Bensalem, PA., August 20, 2002 - Charming Shoppes, Inc. (NASDAQ:CHRS) the retail
apparel chain specializing in women's plus-size apparel, today reported earnings
and sales for the second quarter ended August 3, 2002. The Company has also
announced the recording of the cumulative effect of an accounting change related
to the adoption of FAS 142, "Goodwill and Other Intangible Assets."

For the three months ended August 3, 2002, net income increased 72% to
$25,549,000 or $0.20 per diluted share, compared to net income of $14,860,000 or
$0.14 per diluted share for the corresponding period last year.

Sales for the quarter ended August 3, 2002 increased 59% to $638,307,000,
compared to sales of $402,700,000 during the corresponding period of the prior
year. The current period's total sales include sales from Lane Bryant, which was
acquired August 16, 2001. Comparable store sales for the corporation increased
1% for the quarter ended August 3, 2002.

Net income for the six months ended August 3, 2002 increased 80% to $41,860,000
or $0.33 per diluted share, before the cumulative effect of an accounting
change, as described below. This compares to net income of $23,228,000 or $0.22
per diluted share for the corresponding period last year.

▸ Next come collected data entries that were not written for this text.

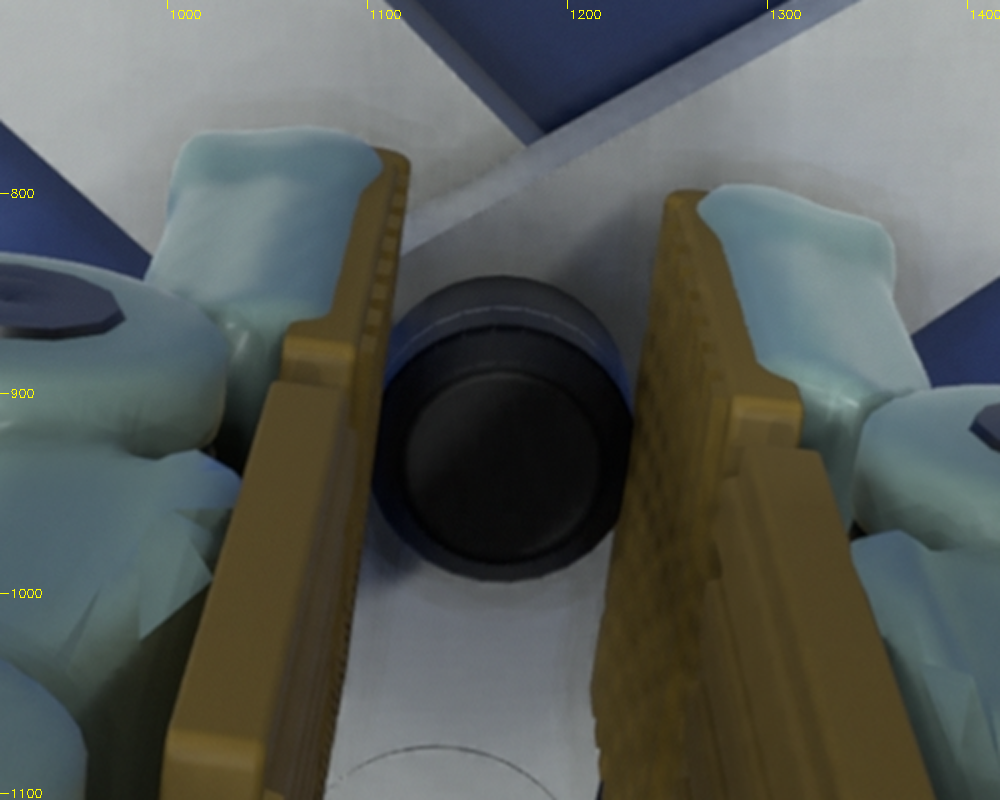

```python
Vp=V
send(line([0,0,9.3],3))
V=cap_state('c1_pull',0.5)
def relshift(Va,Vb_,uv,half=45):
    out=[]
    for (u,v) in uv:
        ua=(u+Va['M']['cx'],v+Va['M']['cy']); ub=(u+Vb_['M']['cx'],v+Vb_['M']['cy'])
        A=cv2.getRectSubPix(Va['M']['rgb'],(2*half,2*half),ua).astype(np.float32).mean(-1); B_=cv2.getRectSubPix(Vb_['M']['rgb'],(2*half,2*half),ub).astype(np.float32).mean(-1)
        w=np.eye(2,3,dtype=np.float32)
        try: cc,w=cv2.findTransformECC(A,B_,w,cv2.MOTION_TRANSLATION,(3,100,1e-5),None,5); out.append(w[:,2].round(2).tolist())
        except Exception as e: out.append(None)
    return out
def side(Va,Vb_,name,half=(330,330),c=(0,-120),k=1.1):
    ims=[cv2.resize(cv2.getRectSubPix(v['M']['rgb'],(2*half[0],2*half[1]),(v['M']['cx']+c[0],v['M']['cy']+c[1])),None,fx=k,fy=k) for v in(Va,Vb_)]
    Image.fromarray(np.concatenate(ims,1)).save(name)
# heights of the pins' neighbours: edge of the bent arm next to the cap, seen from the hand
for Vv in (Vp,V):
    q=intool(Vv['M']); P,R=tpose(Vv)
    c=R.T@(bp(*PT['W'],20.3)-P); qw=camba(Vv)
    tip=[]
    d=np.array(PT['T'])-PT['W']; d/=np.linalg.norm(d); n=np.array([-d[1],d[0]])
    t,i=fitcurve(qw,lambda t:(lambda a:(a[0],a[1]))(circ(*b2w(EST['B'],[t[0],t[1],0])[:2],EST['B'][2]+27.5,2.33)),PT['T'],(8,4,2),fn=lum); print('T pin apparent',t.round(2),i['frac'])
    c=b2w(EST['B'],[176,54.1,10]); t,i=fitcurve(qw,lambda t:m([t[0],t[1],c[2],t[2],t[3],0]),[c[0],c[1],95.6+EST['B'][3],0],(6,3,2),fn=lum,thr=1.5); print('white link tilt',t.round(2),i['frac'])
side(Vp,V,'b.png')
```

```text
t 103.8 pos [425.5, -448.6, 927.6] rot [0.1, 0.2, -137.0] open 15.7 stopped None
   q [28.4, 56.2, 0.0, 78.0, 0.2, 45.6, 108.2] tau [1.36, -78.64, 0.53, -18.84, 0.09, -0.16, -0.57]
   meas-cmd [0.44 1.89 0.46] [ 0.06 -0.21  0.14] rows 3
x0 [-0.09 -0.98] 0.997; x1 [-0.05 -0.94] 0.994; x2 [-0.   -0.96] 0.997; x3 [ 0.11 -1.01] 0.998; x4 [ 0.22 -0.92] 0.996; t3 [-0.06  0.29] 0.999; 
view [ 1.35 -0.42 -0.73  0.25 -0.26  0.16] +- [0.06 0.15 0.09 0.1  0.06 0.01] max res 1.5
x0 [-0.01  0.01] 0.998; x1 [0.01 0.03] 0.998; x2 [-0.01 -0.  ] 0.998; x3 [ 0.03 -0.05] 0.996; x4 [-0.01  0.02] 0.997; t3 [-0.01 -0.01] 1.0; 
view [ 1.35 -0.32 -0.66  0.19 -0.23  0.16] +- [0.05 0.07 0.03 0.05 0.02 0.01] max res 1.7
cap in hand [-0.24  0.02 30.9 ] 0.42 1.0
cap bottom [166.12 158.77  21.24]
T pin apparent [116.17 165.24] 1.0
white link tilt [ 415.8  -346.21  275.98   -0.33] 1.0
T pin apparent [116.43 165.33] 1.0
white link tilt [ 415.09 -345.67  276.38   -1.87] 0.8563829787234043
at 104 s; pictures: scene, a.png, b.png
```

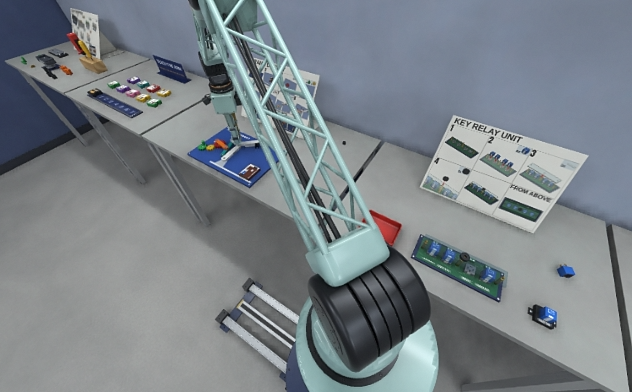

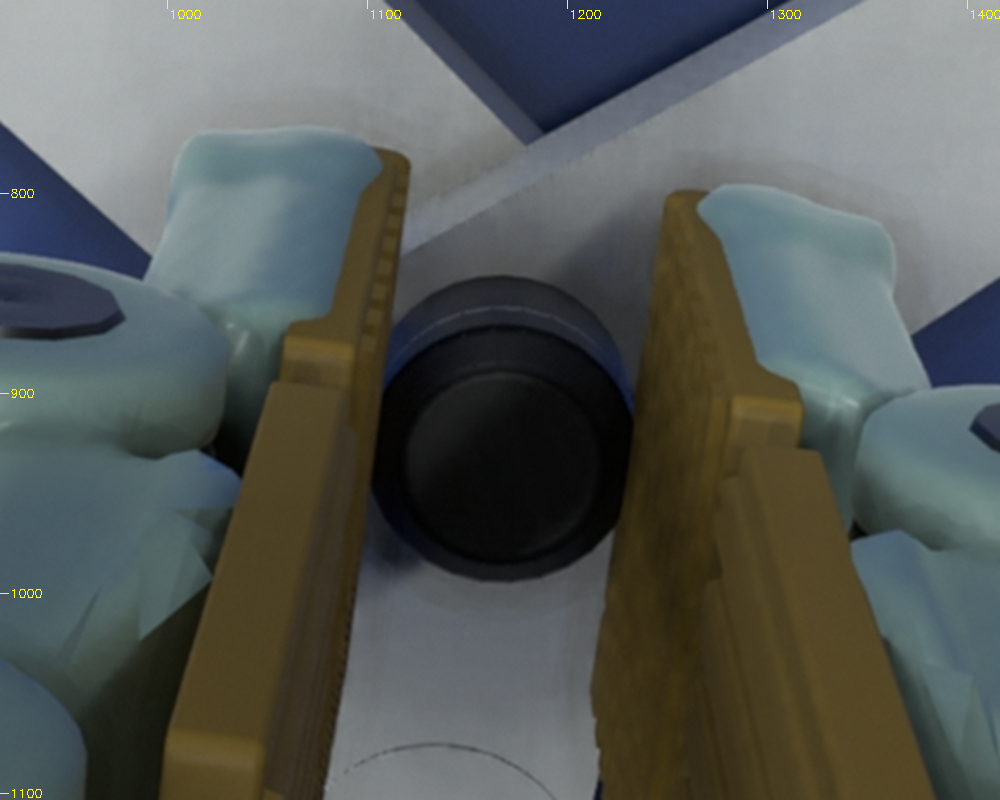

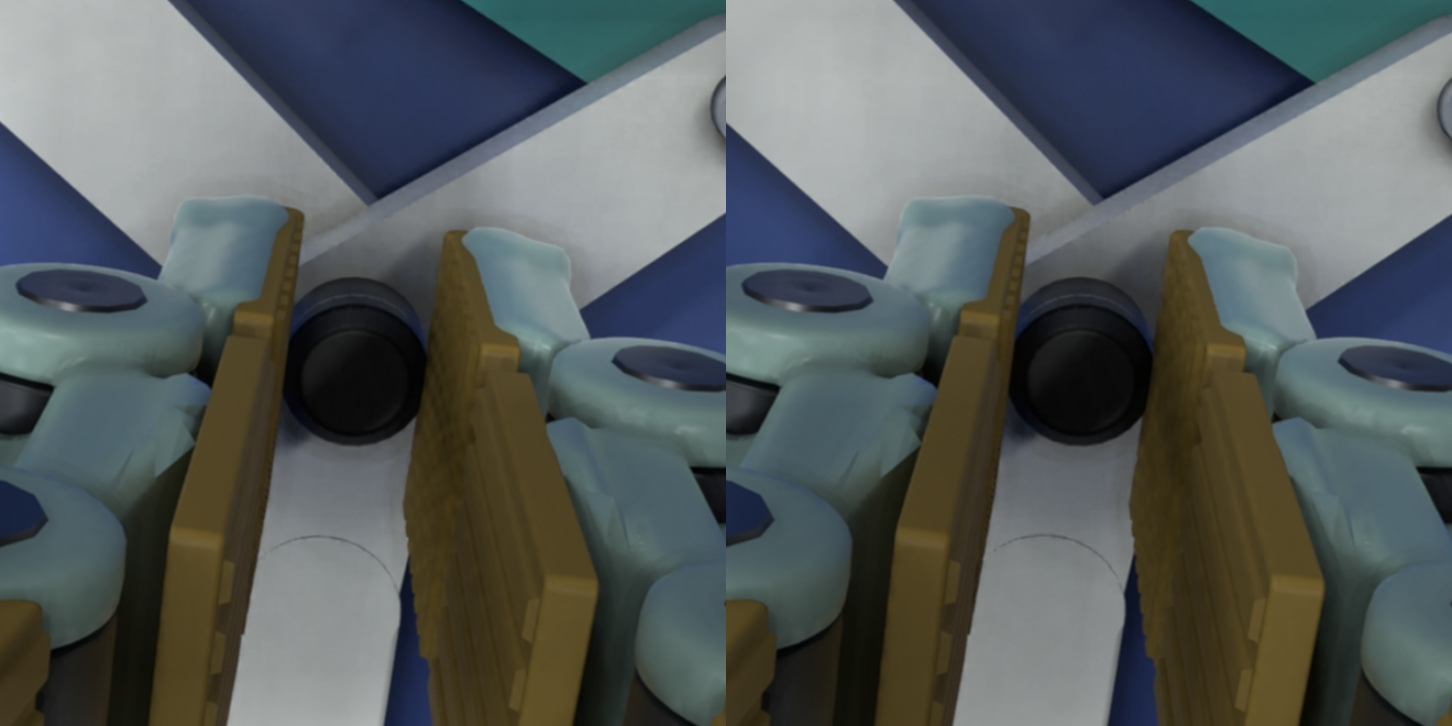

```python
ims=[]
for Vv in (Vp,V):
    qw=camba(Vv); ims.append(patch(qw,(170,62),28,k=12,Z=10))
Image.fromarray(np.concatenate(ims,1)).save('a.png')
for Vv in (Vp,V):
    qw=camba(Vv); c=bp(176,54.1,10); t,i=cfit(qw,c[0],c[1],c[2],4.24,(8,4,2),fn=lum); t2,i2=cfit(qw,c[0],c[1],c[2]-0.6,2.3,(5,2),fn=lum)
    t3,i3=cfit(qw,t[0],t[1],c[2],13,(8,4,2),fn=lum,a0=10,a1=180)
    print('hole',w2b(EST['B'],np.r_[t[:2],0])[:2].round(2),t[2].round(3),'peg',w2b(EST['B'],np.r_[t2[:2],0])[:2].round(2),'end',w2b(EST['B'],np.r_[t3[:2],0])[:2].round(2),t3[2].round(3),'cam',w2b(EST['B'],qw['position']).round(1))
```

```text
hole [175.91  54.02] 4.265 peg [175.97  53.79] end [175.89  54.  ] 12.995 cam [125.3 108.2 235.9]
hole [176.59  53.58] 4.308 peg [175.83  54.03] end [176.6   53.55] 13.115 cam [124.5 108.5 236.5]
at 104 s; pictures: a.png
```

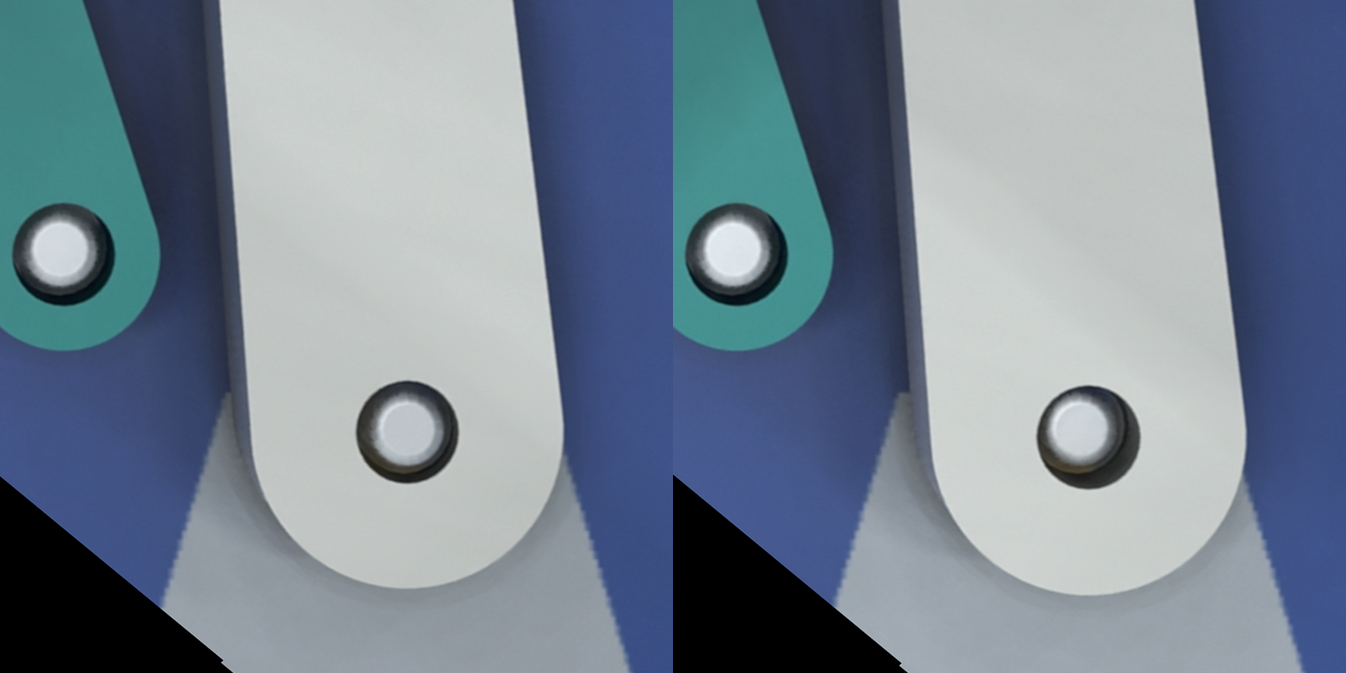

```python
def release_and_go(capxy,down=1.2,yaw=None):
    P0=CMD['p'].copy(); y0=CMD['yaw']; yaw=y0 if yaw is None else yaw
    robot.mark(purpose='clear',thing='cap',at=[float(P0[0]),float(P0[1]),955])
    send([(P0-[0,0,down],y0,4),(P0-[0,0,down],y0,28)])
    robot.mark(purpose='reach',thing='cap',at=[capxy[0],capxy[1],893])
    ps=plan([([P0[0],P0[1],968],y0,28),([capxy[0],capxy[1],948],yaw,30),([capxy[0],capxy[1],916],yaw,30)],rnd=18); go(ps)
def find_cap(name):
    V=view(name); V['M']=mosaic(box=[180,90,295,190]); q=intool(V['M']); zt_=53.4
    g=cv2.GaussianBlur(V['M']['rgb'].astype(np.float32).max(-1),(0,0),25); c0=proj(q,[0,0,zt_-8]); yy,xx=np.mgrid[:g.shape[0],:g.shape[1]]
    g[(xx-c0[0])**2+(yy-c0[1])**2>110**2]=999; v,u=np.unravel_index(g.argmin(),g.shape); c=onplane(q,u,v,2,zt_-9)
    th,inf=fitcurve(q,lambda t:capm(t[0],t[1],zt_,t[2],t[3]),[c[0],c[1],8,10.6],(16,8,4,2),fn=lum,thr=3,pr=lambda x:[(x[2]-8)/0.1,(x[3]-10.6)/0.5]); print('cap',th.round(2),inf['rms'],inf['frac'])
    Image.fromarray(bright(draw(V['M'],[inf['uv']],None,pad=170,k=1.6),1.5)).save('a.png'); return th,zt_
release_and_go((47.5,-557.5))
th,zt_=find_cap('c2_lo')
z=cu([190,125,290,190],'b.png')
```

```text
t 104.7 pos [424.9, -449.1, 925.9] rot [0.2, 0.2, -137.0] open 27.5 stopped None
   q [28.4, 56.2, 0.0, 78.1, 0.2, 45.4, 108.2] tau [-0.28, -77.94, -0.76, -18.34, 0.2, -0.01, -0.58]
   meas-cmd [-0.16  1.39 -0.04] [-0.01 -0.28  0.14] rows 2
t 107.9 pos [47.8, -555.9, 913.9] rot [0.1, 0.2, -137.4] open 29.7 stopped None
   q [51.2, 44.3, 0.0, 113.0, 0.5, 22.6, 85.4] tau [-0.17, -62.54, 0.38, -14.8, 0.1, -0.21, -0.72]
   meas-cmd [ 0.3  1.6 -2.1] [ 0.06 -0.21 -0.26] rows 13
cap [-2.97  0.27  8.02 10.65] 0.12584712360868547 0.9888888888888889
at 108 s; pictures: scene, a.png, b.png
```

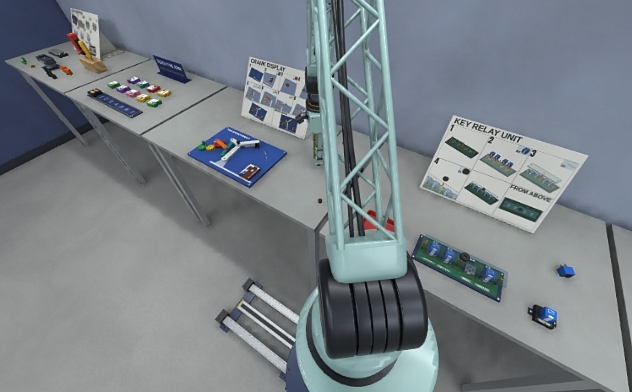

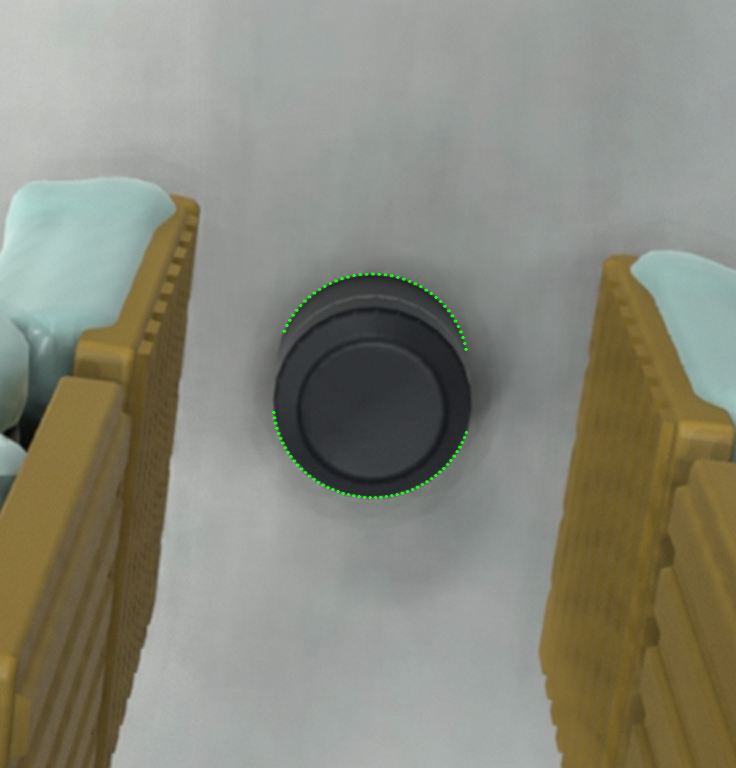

Related to the adoption of FAS 142, "Goodwill and Other Intangible Assets", the
Company has recorded a cumulative effect of an accounting change in the amount
of $43,975,000, or $0.33 per diluted share, effective as of the beginning of the
current fiscal year. Net loss after the cumulative effect of an accounting
change was $2,115,000 or $0.00 per diluted share for the six months ended August
3, 2002. The non-cash charge represents the write-down of goodwill related to
the acquisition of the Catherines Stores Corporation on January 7, 2000. The
majority of the write-down is attributable to the value of unrecorded
trademarks.

Sales for the six months ended August 3, 2002 increased 59% to $1,268,923,000,
compared to sales of $797,461,000 during the corresponding period of the prior
year. The current period's total sales include sales from Lane Bryant, which was
acquired August 16, 2001. Comparable store sales for the corporation were flat
for the six months ended August 3, 2002.

During the quarter, the Company repurchased 2.7 million shares of its common
stock for approximately $18.3 million, and ended the quarter with approximately
122.3 million outstanding common shares.

The Company has reaffirmed earnings per share projections for the second half of
fiscal 2003, with comparable store sales for the third and fourth quarters
projected in the positive low single digits. Based on these sales projections,
earnings per share for the third and fourth quarters is projected to be
approximately $0.03, and $0.08, respectively, resulting in a full year earnings
per share projection of approximately $0.44, before the cumulative effect of an
accounting change.

At the end of the quarter, Charming Shoppes, Inc., operated 2,334 stores in 48
states under the names LANE BRYANT(R), FASHION BUG(R), FASHION BUG PLUS(R),
CATHERINE'S PLUS SIZES(R), MONSOON(R) and ACCESSORIZE(R). Monsoon and
Accessorize are registered trademarks of Monsoon Accessorize Ltd. During the six
months ended August 3, 2002, the Company opened 32, converted 9, relocated 14,
and closed 125 stores. The Company ended the quarter with 1,208 Fashion Bug and
Fashion Bug Plus stores, 650 Lane Bryant stores, 467 Catherine's Plus Sizes
stores, and 9 Monsoon/Accessorize stores. The Company ended the quarter with
approximately 16,649,000 square feet of leased space.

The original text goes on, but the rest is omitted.